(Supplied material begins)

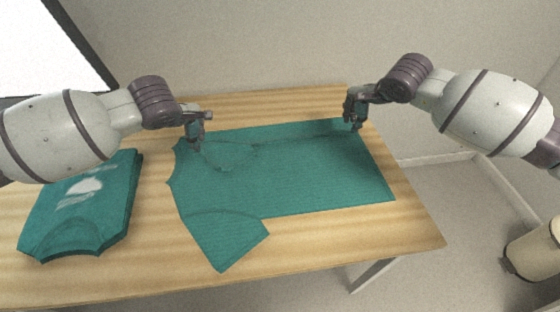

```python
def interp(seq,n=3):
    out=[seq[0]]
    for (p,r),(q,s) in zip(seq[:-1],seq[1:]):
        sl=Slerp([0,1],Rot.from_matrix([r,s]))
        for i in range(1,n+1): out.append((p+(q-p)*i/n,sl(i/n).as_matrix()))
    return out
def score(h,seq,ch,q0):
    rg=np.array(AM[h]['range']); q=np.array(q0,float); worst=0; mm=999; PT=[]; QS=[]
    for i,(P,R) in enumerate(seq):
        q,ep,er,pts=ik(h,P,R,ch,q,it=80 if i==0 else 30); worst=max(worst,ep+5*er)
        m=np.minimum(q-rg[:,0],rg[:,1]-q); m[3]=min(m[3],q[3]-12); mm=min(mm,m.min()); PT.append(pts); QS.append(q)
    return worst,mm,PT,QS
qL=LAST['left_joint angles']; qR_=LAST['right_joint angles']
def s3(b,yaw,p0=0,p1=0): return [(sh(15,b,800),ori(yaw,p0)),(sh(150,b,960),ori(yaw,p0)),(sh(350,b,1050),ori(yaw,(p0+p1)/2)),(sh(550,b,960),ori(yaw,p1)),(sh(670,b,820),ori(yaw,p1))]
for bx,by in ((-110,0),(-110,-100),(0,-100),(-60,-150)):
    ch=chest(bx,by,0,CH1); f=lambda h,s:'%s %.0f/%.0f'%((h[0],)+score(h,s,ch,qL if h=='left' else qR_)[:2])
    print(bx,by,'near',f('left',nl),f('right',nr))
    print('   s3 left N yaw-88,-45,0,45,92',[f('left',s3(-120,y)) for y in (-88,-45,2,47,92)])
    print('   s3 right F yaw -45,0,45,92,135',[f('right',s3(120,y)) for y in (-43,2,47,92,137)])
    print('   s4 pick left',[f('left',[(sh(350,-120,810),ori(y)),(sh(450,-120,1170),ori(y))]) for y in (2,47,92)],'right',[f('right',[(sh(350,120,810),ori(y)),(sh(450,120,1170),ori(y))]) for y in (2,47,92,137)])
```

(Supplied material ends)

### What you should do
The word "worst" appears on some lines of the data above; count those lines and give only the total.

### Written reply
3